Im Gastblog erklärt die Biowissenschafterin Linda Autengruber, wodurch der Geschmack beeinflusst wird.

Wer hatte nicht schon einmal das Gefühl, dass das Essen mit dem Lieblingslöffel besser schmeckt oder der Morgenkaffee aus einer speziellen Tasse ganz besonders mundet? Hier spielt uns unser Gehirn einen Streich, da auch Geschirr und Besteck unsere Essenswahrnehmung beeinflussen.

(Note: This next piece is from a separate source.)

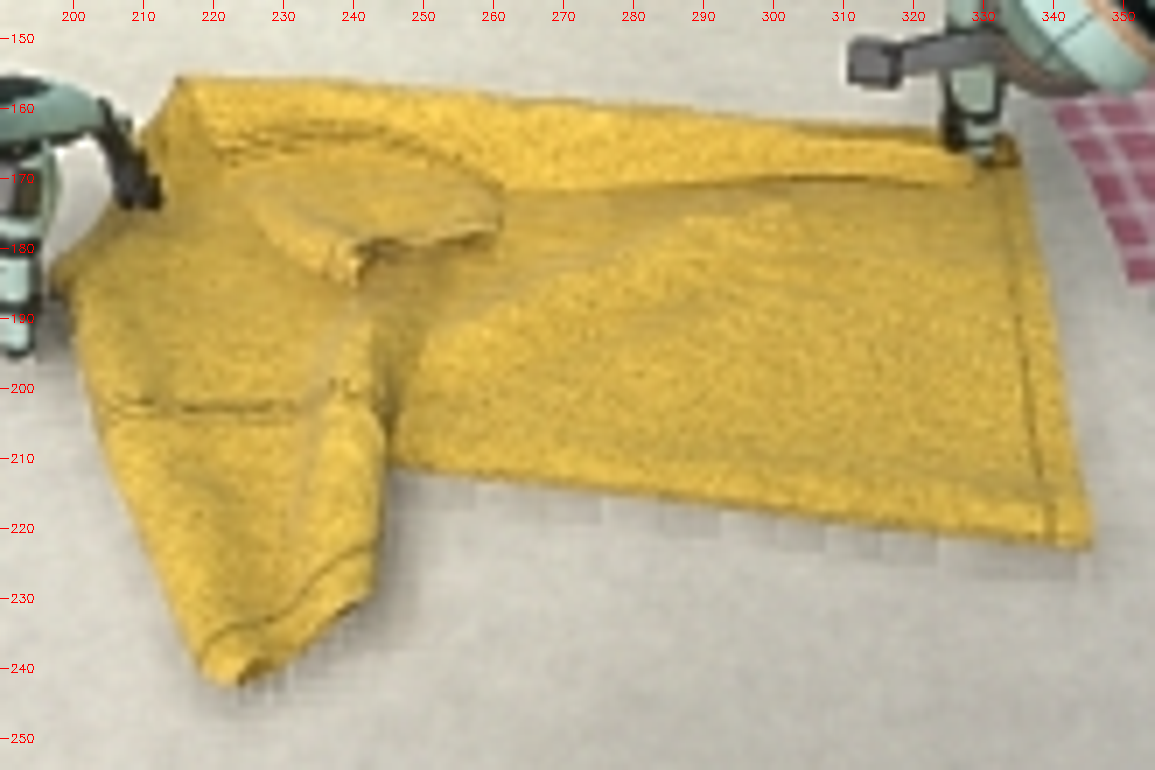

Schon die Verpackung macht's aus

Das Spiel mit der Farbe startet schon im Supermarkt: Bereits wenn wir unsere Lebensmittel kaufen, wirken die verschiedenen Farben der Verpackungen unterschiedlich auf uns. So etwa ist Orange erwiesenermaßen eine Gute-Laune-Farbe und erweckt in uns das Gefühl eines guten Preis-Leistungs-Verhältnisses. Bei Grün denken wir an Natur und Umwelt, dadurch sehen wir auch grün verpackte Waren als natürlicher und umweltfreundlicher an. Schwarze Verpackungen hingegen lassen Produkte eleganter und luxuriöser wirken. Schwarze Verpackungen zum Beispiel suggerieren, dass die darin enthaltenen Kaffeebohnen besonders intensiv schmecken.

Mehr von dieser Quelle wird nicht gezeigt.